As a teenager, Ricky Blackman carried an Oklahoma driver's license with the words "sex offender" stamped in red below his picture.
His crime? Having sex with a 13-year-old girl when he was 16. The offense occurred when he lived in Iowa, and the label followed him to Oklahoma.
As a Tier 3 offender on Oklahoma's sex offender registry, Blackman could not attend high school, visit the town library, or go to his younger brother's football games.
But the label did more than limit where Blackman could go. It transformed him from an outgoing, sociable jock into an introvert who has trouble trusting people, his mother says.
The case of Mr. Blackman is far from typical. It represents some of the worst in policy making - an overreaction to an issue that ends up being counterproductive. While problems with sex offender registries have been well documented, change has been slow in coming. Few elected officials want to be tagged with being soft on crime no matter how ineffective or counterproductive a crime control policy is.

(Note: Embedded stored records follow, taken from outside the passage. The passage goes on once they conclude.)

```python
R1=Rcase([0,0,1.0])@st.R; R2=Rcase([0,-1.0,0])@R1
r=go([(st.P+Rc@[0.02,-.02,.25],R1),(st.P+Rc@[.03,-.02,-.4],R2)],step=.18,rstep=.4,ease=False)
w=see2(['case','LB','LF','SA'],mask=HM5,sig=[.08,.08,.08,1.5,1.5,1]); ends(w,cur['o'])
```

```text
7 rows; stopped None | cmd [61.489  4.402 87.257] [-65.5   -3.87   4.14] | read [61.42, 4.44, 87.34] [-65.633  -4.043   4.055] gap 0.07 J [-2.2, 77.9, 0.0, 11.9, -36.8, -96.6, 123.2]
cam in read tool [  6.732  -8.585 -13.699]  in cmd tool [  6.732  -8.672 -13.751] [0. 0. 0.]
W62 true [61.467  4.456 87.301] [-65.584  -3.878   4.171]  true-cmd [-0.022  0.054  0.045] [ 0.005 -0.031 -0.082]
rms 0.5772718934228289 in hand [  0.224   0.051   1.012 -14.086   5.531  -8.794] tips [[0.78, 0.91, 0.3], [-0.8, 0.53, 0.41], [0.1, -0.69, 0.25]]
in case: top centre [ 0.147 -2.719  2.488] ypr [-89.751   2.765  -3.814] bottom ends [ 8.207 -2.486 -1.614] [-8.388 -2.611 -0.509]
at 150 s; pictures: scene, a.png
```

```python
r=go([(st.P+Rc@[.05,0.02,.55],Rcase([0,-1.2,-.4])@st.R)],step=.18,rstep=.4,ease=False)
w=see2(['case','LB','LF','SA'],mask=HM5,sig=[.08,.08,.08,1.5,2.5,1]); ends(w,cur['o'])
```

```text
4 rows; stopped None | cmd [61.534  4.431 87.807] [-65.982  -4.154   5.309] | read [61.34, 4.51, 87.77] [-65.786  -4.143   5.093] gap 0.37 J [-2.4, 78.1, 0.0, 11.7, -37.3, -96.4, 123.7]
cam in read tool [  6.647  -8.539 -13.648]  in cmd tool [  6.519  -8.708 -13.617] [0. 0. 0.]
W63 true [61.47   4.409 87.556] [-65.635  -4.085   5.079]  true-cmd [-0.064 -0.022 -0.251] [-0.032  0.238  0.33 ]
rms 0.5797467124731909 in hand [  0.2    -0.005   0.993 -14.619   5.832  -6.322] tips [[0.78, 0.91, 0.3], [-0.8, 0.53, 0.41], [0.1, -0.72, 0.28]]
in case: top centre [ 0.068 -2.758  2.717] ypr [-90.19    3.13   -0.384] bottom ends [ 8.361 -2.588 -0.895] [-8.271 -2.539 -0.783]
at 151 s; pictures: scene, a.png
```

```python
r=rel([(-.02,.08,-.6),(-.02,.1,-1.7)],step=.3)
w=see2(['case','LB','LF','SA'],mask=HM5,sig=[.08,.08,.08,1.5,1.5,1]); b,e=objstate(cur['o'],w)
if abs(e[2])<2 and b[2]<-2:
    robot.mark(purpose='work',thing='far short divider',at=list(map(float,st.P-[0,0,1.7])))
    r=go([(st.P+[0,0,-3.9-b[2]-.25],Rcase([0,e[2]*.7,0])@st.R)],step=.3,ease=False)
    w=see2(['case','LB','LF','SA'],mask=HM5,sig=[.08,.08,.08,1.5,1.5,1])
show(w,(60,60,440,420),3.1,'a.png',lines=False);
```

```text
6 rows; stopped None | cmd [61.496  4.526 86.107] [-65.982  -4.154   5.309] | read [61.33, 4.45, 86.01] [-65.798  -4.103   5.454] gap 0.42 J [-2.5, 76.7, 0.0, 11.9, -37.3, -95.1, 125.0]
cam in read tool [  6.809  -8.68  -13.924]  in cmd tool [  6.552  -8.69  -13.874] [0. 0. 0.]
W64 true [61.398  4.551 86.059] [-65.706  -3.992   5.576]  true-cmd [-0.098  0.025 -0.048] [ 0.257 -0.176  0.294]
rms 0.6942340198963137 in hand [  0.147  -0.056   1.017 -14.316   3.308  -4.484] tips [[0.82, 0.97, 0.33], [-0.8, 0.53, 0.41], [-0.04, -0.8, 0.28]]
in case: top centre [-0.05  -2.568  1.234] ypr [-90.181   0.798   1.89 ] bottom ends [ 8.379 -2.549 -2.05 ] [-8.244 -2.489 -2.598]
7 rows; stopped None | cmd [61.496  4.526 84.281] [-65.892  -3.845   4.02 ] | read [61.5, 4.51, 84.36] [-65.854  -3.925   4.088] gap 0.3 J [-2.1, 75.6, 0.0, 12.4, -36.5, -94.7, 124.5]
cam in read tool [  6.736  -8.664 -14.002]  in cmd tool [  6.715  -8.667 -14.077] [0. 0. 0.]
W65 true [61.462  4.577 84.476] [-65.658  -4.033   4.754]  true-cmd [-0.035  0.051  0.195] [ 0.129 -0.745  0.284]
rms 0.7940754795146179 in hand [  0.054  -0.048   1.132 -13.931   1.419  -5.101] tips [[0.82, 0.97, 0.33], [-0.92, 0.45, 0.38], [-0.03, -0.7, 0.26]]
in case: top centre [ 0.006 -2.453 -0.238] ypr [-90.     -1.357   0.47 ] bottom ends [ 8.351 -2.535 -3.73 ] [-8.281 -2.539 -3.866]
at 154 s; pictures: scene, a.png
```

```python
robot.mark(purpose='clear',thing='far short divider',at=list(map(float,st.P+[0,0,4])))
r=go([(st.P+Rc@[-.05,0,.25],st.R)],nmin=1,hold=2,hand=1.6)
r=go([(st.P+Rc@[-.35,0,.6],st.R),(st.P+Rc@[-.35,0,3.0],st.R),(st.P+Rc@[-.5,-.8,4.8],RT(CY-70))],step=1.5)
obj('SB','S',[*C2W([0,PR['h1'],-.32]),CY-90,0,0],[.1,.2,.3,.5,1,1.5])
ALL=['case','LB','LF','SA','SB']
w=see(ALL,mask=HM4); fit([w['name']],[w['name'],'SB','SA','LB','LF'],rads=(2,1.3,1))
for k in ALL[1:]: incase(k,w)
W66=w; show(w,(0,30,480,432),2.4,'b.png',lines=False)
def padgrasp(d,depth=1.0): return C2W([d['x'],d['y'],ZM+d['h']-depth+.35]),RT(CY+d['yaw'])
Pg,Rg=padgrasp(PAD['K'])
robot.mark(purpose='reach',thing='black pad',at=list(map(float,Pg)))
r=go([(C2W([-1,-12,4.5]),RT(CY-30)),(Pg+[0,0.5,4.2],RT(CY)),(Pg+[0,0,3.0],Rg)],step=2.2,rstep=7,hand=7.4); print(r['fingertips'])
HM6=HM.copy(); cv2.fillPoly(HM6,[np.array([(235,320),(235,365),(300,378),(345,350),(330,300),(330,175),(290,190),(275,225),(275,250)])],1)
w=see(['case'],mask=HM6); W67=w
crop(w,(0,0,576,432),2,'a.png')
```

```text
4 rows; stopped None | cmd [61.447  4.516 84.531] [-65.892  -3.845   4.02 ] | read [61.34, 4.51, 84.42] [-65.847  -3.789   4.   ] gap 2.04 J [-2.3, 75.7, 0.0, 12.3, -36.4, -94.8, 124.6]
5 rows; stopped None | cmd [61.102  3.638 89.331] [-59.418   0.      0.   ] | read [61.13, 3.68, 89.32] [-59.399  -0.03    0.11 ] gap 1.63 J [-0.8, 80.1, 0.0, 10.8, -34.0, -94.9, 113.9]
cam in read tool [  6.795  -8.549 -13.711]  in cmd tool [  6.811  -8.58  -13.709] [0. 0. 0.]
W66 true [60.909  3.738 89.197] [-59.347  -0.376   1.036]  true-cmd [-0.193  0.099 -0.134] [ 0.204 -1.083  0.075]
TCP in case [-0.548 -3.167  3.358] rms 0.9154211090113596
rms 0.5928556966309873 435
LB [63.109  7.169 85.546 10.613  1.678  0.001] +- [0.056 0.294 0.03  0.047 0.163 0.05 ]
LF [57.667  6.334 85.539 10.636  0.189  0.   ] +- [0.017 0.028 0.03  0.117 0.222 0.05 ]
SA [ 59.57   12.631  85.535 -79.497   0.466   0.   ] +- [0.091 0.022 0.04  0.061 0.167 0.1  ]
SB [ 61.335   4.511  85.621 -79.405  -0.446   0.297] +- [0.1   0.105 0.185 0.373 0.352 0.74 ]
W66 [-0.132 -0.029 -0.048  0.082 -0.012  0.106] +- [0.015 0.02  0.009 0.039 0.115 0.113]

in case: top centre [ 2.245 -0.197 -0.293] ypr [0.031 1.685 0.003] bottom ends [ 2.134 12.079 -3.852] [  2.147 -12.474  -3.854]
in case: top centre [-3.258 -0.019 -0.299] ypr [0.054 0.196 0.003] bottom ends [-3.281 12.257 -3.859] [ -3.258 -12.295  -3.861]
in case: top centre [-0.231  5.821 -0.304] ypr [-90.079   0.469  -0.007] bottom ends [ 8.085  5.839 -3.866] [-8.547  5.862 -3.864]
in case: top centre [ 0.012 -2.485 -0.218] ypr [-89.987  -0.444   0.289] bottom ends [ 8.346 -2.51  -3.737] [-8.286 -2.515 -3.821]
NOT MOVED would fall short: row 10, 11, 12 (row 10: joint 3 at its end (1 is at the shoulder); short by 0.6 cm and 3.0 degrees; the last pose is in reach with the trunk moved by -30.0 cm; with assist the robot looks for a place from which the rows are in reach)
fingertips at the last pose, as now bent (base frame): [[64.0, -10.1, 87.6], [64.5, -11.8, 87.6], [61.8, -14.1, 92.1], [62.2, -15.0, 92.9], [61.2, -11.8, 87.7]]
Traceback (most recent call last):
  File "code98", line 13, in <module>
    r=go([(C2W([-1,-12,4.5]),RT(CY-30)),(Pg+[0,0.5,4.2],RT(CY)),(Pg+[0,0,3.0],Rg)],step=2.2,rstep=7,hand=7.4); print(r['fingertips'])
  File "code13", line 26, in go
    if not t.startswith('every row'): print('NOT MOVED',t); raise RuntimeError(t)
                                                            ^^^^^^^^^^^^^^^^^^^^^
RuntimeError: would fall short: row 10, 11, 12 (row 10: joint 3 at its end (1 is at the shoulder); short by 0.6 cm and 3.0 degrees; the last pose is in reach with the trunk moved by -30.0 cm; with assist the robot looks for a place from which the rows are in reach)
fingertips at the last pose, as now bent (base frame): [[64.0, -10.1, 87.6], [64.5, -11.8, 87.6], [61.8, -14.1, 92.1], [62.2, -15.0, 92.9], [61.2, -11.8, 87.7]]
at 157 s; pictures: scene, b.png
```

Registries cost money, they drive offenders underground (making enforcement difficult and inconsistent), and may create a false sense of security. As in the case of Mr. Blackman, sex offenders are frequently the target of community wrath.
An additional problem is the breadth of the label "sex offender." Most individuals who fall into this category are situational offenders - having underage, but consensual sex. But by labeling everyone a sex offender, the ability to monitor adequately truly dangerous offenders is greatly diminished.
Legislatures need to revise these policies if the goal is to improve public safety. Until then, the Scarlet Letter effect does more harm than good.